Why does my analysis show values that I’ve never seen while running the game?

As we explained in the previous blog post, the performance metrics get calculated using the raw frametime data converted to FPS.

This conversion into FPS has the side effect, that the values you get for the lower percentiles and min FPS may seem way too low compared to what you may have seen in an ingame FPS overlay. This is most noticable when using FPS limiters to cap your framerate at a fixed value, e.g. 120 FPS. While seeing a constant 120 FPS in your ingame overlay, analyzing the scene could give you a P1 of 110 FPS.

That's because all values are still calculated from the raw frametime values while the FPS you saw in your game are averaged values over a certain period of time. These 120 FPS, which would be a steady 8,33ms in frametimes, are never that steady. The frametimes usually vary around the target point, evenly going a bit higher and a bit lower, which makes the converted FPS values also vary between 110 and 130 FPS but in such a quick way that you'll always get 120 FPS on average every time your overlay refreshes.

In extreme cases with a relatively short benchmark, you could also get two or three frametime "spikes" up to 12ms that fall into the P0.1 range and while the overlay would percieve these spikes as an FPS drop from 120 to 119, the P0.1 metric could show you something like 83 FPS.

 

Here is an example made with the new filter option of CX (available in the next release version)

This filter does exactly what ingame overlays do, giving you an FPS value based on the average frametimes over the last polling period, making it easier to see the actual FPS trend, especially when comparing multiple records. The standard setting for this period is 500ms just like our standard overlay refresh period.

The lowest FPS value in this curve is 131, the highest is 149 and that is exactly what you would have seen constantly looking at the overlay while running the scene.

However we got a P99 of 158.8, a P1 of 122.6 and a 1% low of just 105.8 FPS.

 

Why that is the case gets visible if we also show the raw FPS values behind the filtered FPS, showing every single frametime value converted to FPS.

 

The amount variance is different for every game, even when using FPS limiters. Here is a quick example of two different games capped at 60fps using the RTSS limiter. The first one is Red Alert in the OpenRA version, the second one is again Witcher 3.

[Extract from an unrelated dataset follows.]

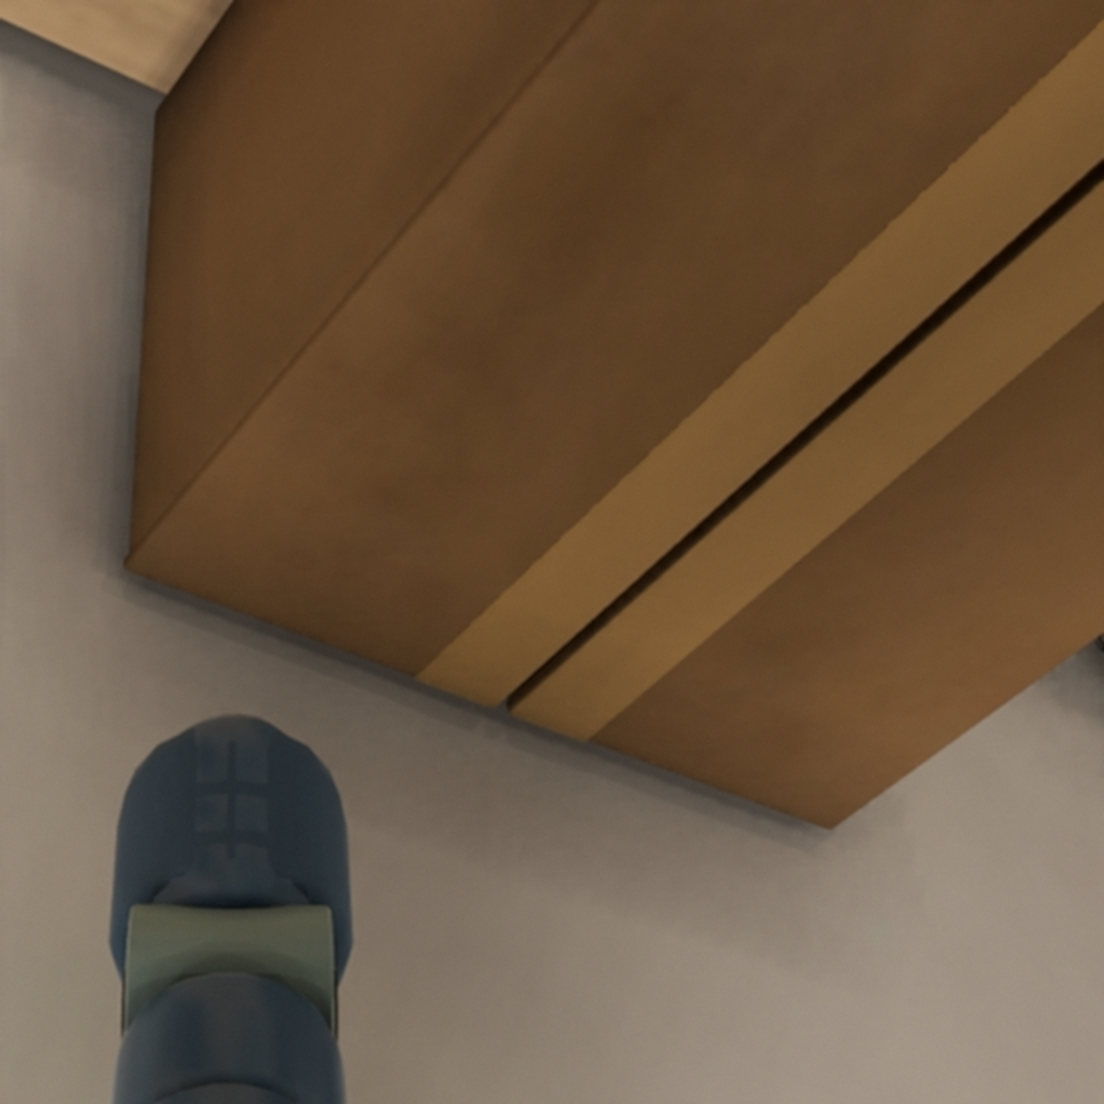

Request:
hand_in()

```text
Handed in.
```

Even with the same game, the absolute variance gets bigger the higher your fps limit is set. That's because the variance of frametimes around the target framerate stays mostly the same but a target of 8ms with a variance between 7-9ms results in a bigger fps range than a target of 16ms with a variance between 15-17ms. (142.9-111.1 vs. 66.6-58.8 FPS)

 

Are these FPS values even realistic?

One could argue that these values are misleading because as the name “FPS” implies, it’s a value calculated over one second so a 1% percentile FPS value should also be a value that is the average result over one second instead of the converted frametime value of a single frame.

On the other hand, percentiles and x% low values are mainly used to spot frametime spikes so they have to be that precise.

Still, because they are calculated from the raw frametimes, it would be better to show them as frametimes instead of converting them, which would also turn a 1% low into a 1% high and a P1 into a P99.

The reason they are shown as converted fps values is mostly just to better blend in with the average fps bars. If they were shown as frametime values, you’d have an average fps bar for which a high value is good and a P99 frametime bar below it for which a high value is bad. Also pepole are just more used to FPS then they are to frametimes.

 

So while it isn’t the best way to show these performance metrics, it’s clearly the most understandable way and thus used by almost all reviewers and FPS benchmark tools.